While the abovementioned examples for attaining scarce cultural objectsprimarily focus on the values of shared perspectives or demonstrating proof of everlasting loyalty, one can examine this phenomenon on a third set of values - ambition and talent.By looking at the uprise of Rock-A-Fella Records during the 1990s, founders Jay-Z, Kareem "Biggs" Burke, and Damon Dash established a massively desired reward for aspiring creatives, a symbol, proving to everyone that one has made it. A diamond pendant materializing the label's logo of a champagne bottle, a record, and the iconic capital R-letter: The Rock-A-Fella Chain.
"It was almost like your older brothers were knighting you. We all aspired to get it one day, and everybody earned it in different ways," Wayno Clarke said to Complex Magazine in 2018. The handover was anything but predictable, unlike when aspiring athletes accept their first jersey after signing to a club or franchise, when championship winners obtain a ring or medal, or when skateboarders go pro by receiving a signature deck. In the case of the Rock-A Fella Chain, the ultimate reception instead depended on the individual situation.

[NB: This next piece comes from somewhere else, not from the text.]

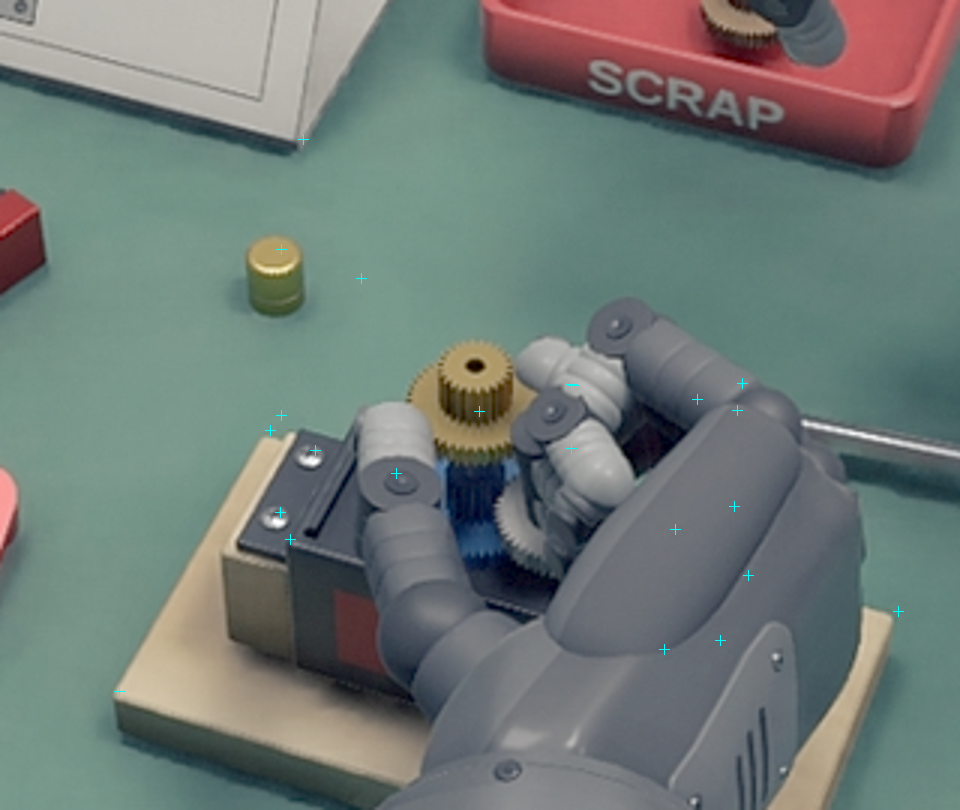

While Memphis Bleek earned the chain already by signing the deal with the label, other artists like Freeway had to prove their value to the Roc by making a hit record. And others yet, Kanye West himself, received it after Jay-Z recognized that he was finally serious with his music. Even though the record label split apart in 2013 after a dispute between Jay and Biggs, the symbolic power of the jewel remains, as Jay-Z continued gifting chains to the likes of Big Sean and J Cole. Rock-A-Fella may not be what it was, but the highly influential moment reverberates still in today's music culture.
"The chain remains, the gangs intact" - Jay-Z in Diamond From Sierra Leone Remix
Generally speaking, wearable objects like apparel and accessories naturally function as symbols for identification, either in the domain of dominant- or subculture. Many of them are publicly attainable without any sort of restriction, allowing every individual to communicate their function, belief, political conviction, interest, or even admiration. Still, it's the exclusive, condition-bound, and hence, the hardly attainable object that appears the most marvelous in its correspondent social context. It often signifies an affiliation to a boundary-pushing group of like-minded friends that defined the narrative for the culture they energetically participated in. When perceived in hindsight, its symbolic statement remains a historical artifact partially responsible for the times we live in today.